Pasaron semanas y ella jamás apareció, su mano había perdido casi todo el movimiento y apenas podía sostener a duras penas su delgada pluma y sus letras eran casi ilegibles. El padre Abrego, su amigo desde la infancia, trataba de persuadirlo y convencerlo de volver a retomar sus letras antes que sea tarde. Pero fue en vano.
Pasó un mes y medio desde que la vió por última vez. Todo lo que recordaba de ella, cada detalle de su angelical rostro, sus hermosas y delicadas curvas, esa actitud animosa que le alegraba las noches que pasaban mirando el paisaje, de a poco iban esfumándose como si las palabras se las llevara el viento.
Su mano terminó por convertirse en un duro pedazo de piedra gris- No tenía sensibilidad alguna, soportó un dolor angustiante y hondo en cada uno de sus dedos.
Pasaron dos meses y él la seguía esperando, hasta que un lunes mientras descansaba en aquel árbol sintió que alguien tocaba su hombro y era ella, su musa.
Fue breve, no podía soportar romperle el corazón pero debía decirle que iba a irse de la provincia y que jamás volvería a este lugar y antes de romper en un llanto desconsolador, le dijo que lo amaba, que con él fue la mujer más feliz de todas.Lo tomó de la mano, esa que tantos versos le escribió, lo miró a los ojos y con ojos llorosos y labios angustiados, se despidió.

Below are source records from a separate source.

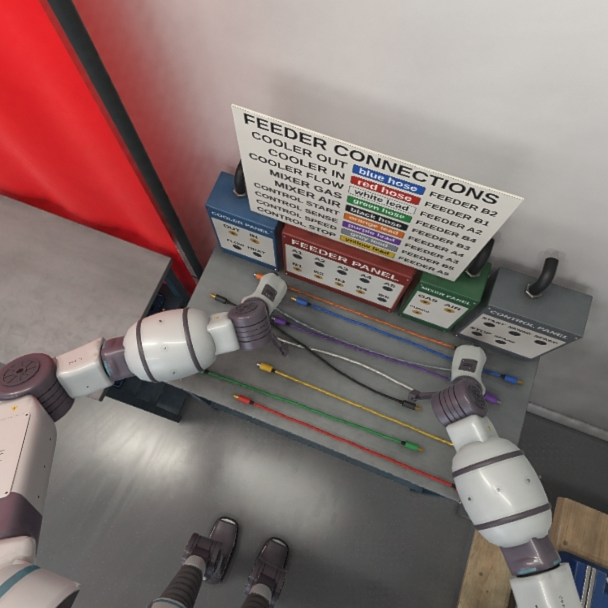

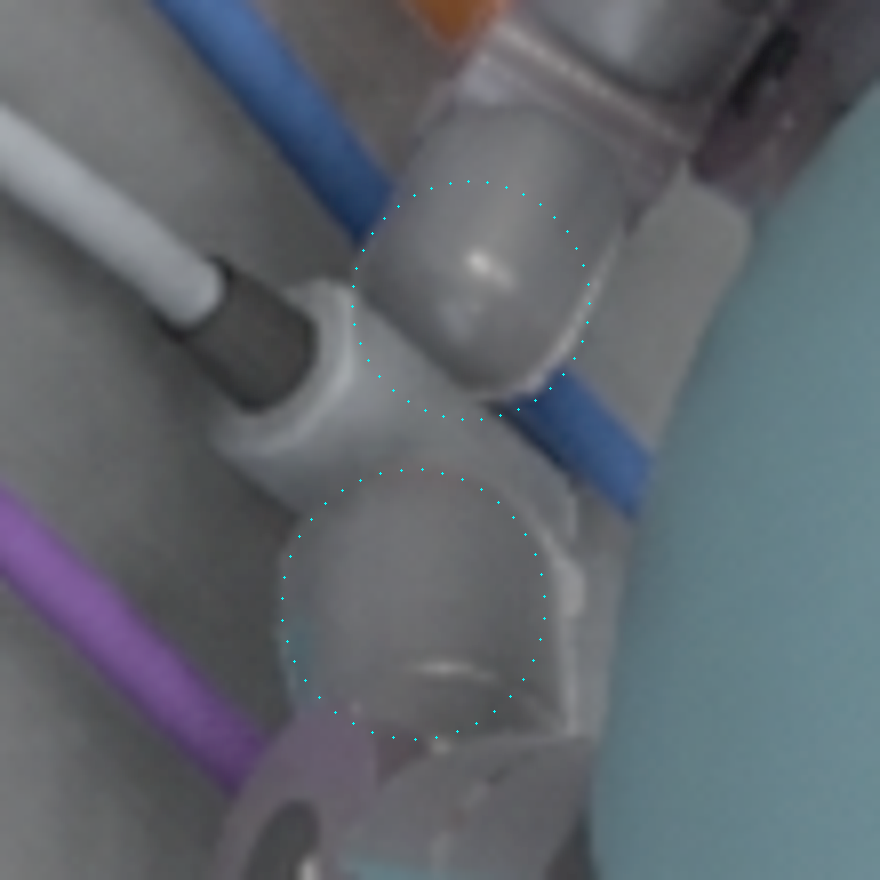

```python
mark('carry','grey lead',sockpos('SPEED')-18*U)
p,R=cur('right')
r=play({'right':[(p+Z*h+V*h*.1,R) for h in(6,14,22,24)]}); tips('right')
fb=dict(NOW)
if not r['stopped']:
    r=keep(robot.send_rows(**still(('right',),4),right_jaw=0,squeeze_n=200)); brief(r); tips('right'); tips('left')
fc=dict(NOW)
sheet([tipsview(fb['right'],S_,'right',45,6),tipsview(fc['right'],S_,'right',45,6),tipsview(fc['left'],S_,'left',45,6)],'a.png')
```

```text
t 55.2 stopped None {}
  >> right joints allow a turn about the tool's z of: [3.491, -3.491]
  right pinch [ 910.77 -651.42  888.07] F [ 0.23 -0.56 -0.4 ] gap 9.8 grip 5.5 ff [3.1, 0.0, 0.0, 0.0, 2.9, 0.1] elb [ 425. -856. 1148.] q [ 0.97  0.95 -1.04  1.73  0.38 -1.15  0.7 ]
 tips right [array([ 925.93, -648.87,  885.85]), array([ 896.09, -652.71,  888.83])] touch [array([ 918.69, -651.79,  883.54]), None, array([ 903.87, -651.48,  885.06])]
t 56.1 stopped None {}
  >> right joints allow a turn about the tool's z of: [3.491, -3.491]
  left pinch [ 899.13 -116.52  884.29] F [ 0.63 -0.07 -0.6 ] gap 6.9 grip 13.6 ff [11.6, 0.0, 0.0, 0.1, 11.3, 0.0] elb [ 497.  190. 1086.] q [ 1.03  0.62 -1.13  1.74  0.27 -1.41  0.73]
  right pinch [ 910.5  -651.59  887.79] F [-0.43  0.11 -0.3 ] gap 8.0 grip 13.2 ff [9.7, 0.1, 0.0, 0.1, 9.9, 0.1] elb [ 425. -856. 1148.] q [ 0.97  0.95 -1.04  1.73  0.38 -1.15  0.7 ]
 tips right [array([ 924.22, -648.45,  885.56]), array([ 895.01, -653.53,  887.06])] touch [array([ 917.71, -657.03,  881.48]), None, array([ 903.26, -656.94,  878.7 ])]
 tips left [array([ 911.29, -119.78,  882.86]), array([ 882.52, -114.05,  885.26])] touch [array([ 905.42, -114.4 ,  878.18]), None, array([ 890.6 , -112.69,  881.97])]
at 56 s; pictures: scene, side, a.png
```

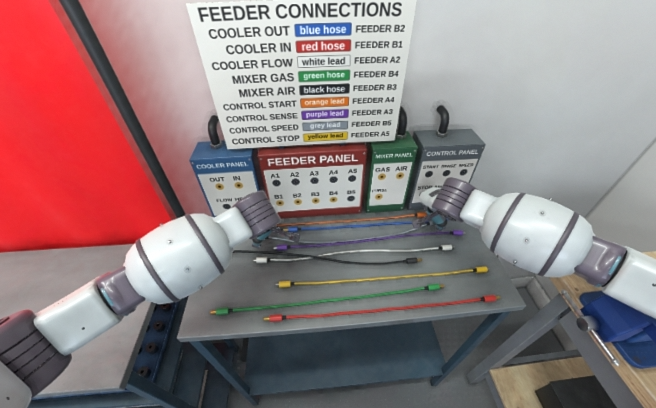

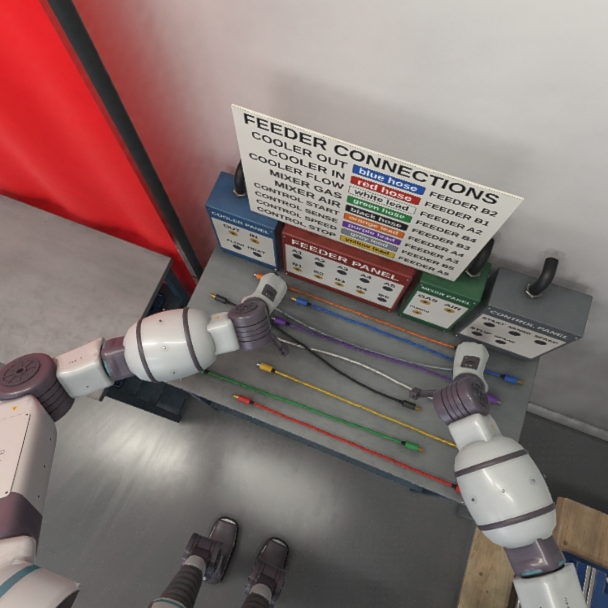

Federico a la mañana siguiente fue a hablar con el padre de lo sucedido. Le contó lo que Belén le había dicho y el padre Abrego sintió una tristeza inmensa.
-Padre, la vi a ella. La vi a Belén, fue fugaz pero vino a despedirse y hubo algo que me rompió el corazón.
-Te entiendo, hijo. A todos nos duele la partida de un ser amado, pero lo importante no es el tiempo que dure, lo importante es el hecho de que haya sucedido.
-No es eso, Padre.
-¿Qué fue entonces?
-Lo que más me dolió es que no pude sentir el calor de su mano sobre la mía.